Specifically, ASUU demands revitalisation funds for universities, renegotiation of 2009 FGN/ASUU agreement, release of earned allowances for university teachers, deployment of the UTAS payment platform for payment of salaries and allowances of university teachers, rather than the current IPPIS, as well as stoppage of proliferation of state universities.

Insecurity has also presented equally awesome and intractable challenge to the administration, as no day passes without Nigerians being served with news of one horrific act of terrorism/banditry or another in the northern part, as much as other parts of the country.

Although, terrorists and bandits alike have largely reworked their killing/destruction strategies, they continue to harvest more victims by the day. The situation has become so frequent and commonplace that attacks lately, often in excess of hundreds, no longer enjoy whatever shock value!

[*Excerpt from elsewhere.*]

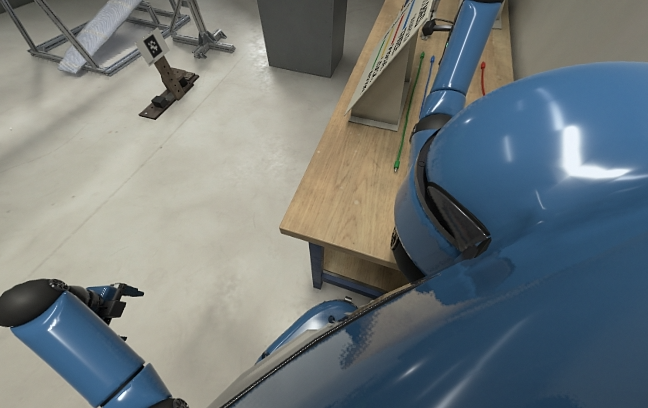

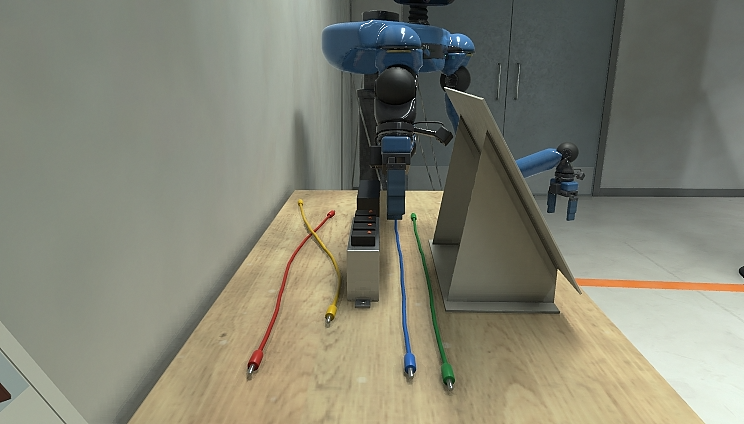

Indeed, seven years down the line, it is possible to contend along the following lines in a repetitive vein:

if the experience on insurgency, banditry and extra-judicial killings have remained significantly disturbing, with Kano-Kaduna-Sokoto axis assuming leadership in wanton human slaughter; if the economy has not been parleyed to address yearnings of millions of Nigerians, with unemployment figures at almost 35 percent, second highest on global list;

if the cost of governance has remained intolerably high, if inflation has become even more rabid in its destructive trail, and if staggering commitments to electricity generation in excess of billions of naira have failed quite obviously to justify election promises of steady electricity – not with the national grid which of late has routinely collapsed, sending offices, private habitations and major streets to weeks, even months of darkness, thus dealing terrific blows on SMEs and artisanal strivings; how factually can the Buhari leadership attract any less acerbic assessment at this point in time?

Read also: Buhari’s seven years: The gains and the pains

Therefore and under the circumstances, how best President Buhari invests the balance of his remaining one year in office depends on his candid appreciation of his journey so far against the summative essence of governance. By now, he and his cabinet members must have realised that delivering the gains of governance goes well beyond toasting campaign oratories or phantom utopian idealising of populist political grandstanding.

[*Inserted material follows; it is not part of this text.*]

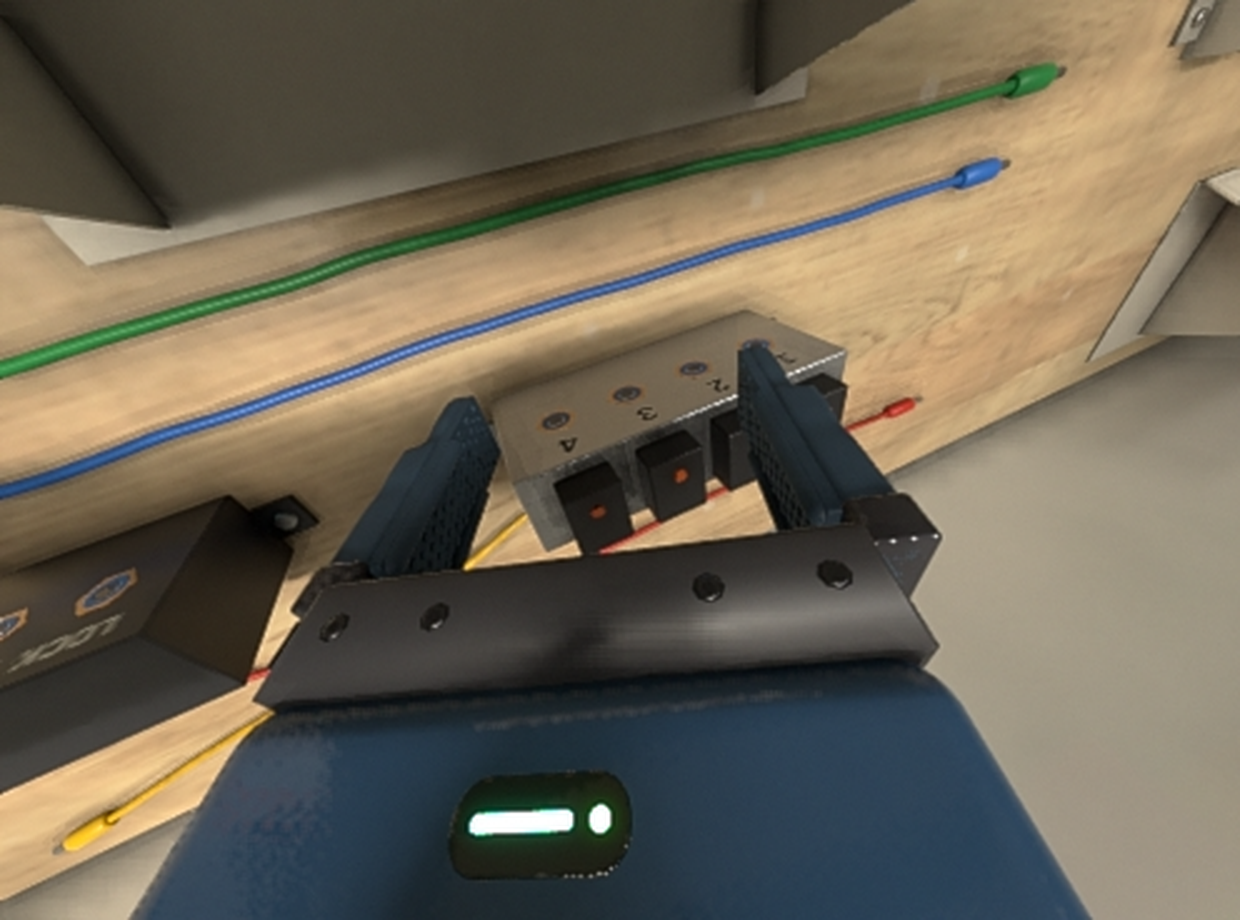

While admitting that governing a complex, multi-ethnic social formation like Nigeria cannot be a tea party, we still believe that the performance of any administration should not be so low as to enforce wonders if any party that clinched power upon all promises, exploring all available channels for electoral victory, should offer such appalling performance!

One year to go, BusinessDay wishes to recommend emplacement of institutions to drive actions on all fronts. These range from controlling inflation, to reining in endemic corruption, fighting insurgencies and miscellaneous banditry, thus assuring performances across broad fronts – executive, legislative, judicial.

President Buhari will do quite well to lay foundations in monitoring/standardising performances in critical areas like in the oil industry and security. The multiplicity of errors that have cogged the country’s desirable advance are routinely attributed to an almost non-existent basic institutional frameworks that ought to under-gird every serious action in public administration.

As yet, programmes and commitments of governments have traditionally been a result of overnight thoughts and fire-brigade responses! But on the other hand, when institutions drive actions, when policies are rooted in unflagging bureaucratic/institutional rivets, results of governance programmes/actions tend to be wholesome, deeper-reaching, steady, systemic and systematic, and predictable to assure delivery of needful services for the betterment of Nigeria and Nigerians.

Indeed, if Buhari pays heed to em-placing strong institutional ramparts as precise indemnity against common, but predictable, vagaries and frailties of leadership, his presidency may still have something to show for the eight years in office. Otherwise, it is feared that at the rate in which very many things are going wrong, the Buhari presidency may go down in history as a disaster to the social formation called Nigeria.